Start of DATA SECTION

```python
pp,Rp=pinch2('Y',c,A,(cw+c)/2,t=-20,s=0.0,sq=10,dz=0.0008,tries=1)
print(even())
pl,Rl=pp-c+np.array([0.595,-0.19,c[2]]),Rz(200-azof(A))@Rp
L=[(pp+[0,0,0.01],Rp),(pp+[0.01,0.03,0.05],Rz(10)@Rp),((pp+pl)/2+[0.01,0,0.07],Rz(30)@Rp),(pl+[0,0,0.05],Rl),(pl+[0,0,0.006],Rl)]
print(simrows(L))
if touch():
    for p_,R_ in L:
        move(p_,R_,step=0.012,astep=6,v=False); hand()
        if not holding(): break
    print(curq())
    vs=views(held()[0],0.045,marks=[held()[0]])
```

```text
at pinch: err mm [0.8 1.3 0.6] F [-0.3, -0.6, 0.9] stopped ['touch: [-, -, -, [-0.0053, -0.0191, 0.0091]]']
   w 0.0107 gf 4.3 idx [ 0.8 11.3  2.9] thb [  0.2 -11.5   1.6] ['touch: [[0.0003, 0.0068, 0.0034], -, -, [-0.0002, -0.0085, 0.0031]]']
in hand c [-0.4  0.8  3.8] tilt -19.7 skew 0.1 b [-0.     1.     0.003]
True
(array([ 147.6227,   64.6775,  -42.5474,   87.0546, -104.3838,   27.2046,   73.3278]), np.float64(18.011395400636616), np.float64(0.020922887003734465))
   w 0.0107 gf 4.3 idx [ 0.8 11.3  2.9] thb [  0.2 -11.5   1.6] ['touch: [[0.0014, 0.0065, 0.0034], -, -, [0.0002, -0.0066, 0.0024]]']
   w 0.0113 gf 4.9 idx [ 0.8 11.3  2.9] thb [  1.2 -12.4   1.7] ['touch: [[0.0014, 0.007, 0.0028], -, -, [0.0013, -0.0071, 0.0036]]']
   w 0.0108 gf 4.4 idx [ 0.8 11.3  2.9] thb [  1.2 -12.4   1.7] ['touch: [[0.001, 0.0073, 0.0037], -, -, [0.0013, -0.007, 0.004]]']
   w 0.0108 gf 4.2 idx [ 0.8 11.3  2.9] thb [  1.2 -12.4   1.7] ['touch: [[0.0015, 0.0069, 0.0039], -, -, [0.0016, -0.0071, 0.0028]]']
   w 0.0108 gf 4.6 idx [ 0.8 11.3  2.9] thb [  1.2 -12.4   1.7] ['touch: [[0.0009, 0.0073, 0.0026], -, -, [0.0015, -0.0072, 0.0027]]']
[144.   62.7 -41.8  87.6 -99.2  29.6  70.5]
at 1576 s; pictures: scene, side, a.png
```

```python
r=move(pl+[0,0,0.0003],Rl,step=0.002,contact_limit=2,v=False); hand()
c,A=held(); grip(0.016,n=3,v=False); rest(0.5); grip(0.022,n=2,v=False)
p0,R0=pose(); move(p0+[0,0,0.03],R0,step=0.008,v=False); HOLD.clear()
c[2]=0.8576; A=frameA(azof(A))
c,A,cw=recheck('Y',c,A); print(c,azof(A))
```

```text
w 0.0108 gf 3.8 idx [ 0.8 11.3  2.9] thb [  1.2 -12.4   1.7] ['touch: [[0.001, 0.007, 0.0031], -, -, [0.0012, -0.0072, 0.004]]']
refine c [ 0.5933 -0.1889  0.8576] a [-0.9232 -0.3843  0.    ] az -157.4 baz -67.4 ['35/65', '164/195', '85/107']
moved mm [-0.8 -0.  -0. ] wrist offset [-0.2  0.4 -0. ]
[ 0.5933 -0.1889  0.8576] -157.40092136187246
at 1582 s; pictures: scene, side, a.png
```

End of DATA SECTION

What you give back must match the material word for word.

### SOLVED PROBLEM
```python
pp,Rp=pinch2('Y',c,A,(cw+c)/2,t=-20,s=0.0,sq=10,dz=0.0008,tries=1)
print(even())
pl,Rl=pp-c+np.array([0.595,-0.19,c[2]]),Rz(200-azof(A))@Rp
L=[(pp+[0,0,0.01],Rp),(pp+[0.01,0.03,0.05],Rz(10)@Rp),((pp+pl)/2+[0.01,0,0.07],Rz(30)@Rp),(pl+[0,0,0.05],Rl),(pl+[0,0,0.006],Rl)]
print(simrows(L))
if touch():
    for p_,R_ in L:
        move(p_,R_,step=0.012,astep=6,v=False); hand()
        if not holding(): break
    print(curq())
    vs=views(held()[0],0.045,marks=[held()[0]])
```

```text
at pinch: err mm [0.8 1.3 0.6] F [-0.3, -0.6, 0.9] stopped ['touch: [-, -, -, [-0.0053, -0.0191, 0.0091]]']
   w 0.0107 gf 4.3 idx [ 0.8 11.3  2.9] thb [  0.2 -11.5   1.6] ['touch: [[0.0003, 0.0068, 0.0034], -, -, [-0.0002, -0.0085, 0.0031]]']
in hand c [-0.4  0.8  3.8] tilt -19.7 skew 0.1 b [-0.     1.     0.003]
True
(array([ 147.6227,   64.6775,  -42.5474,   87.0546, -104.3838,   27.2046,   73.3278]), np.float64(18.011395400636616), np.float64(0.020922887003734465))
   w 0.0107 gf 4.3 idx [ 0.8 11.3  2.9] thb [  0.2 -11.5   1.6] ['touch: [[0.0014, 0.0065, 0.0034], -, -, [0.0002, -0.0066, 0.0024]]']
   w 0.0113 gf 4.9 idx [ 0.8 11.3  2.9] thb [  1.2 -12.4   1.7] ['touch: [[0.0014, 0.007, 0.0028], -, -, [0.0013, -0.0071, 0.0036]]']
   w 0.0108 gf 4.4 idx [ 0.8 11.3  2.9] thb [  1.2 -12.4   1.7] ['touch: [[0.001, 0.0073, 0.0037], -, -, [0.0013, -0.007, 0.004]]']
   w 0.0108 gf 4.2 idx [ 0.8 11.3  2.9] thb [  1.2 -12.4   1.7] ['touch: [[0.0015, 0.0069, 0.0039], -, -, [0.0016, -0.0071, 0.0028]]']
   w 0.0108 gf 4.6 idx [ 0.8 11.3  2.9] thb [  1.2 -12.4   1.7] ['touch: [[0.0009, 0.0073, 0.0026], -, -, [0.0015, -0.0072, 0.0027]]']
[144.   62.7 -41.8  87.6 -99.2  29.6  70.5]
at 1576 s; pictures: scene, side, a.png
```

```python
r=move(pl+[0,0,0.0003],Rl,step=0.002,contact_limit=2,v=False); hand()
c,A=held(); grip(0.016,n=3,v=False); rest(0.5); grip(0.022,n=2,v=False)
p0,R0=pose(); move(p0+[0,0,0.03],R0,step=0.008,v=False); HOLD.clear()
c[2]=0.8576; A=frameA(azof(A))
c,A,cw=recheck('Y',c,A); print(c,azof(A))
```

```text
w 0.0108 gf 3.8 idx [ 0.8 11.3  2.9] thb [  1.2 -12.4   1.7] ['touch: [[0.001, 0.007, 0.0031], -, -, [0.0012, -0.0072, 0.004]]']
refine c [ 0.5933 -0.1889  0.8576] a [-0.9232 -0.3843  0.    ] az -157.4 baz -67.4 ['35/65', '164/195', '85/107']
moved mm [-0.8 -0.  -0. ] wrist offset [-0.2  0.4 -0. ]
[ 0.5933 -0.1889  0.8576] -157.40092136187246
at 1582 s; pictures: scene, side, a.png
```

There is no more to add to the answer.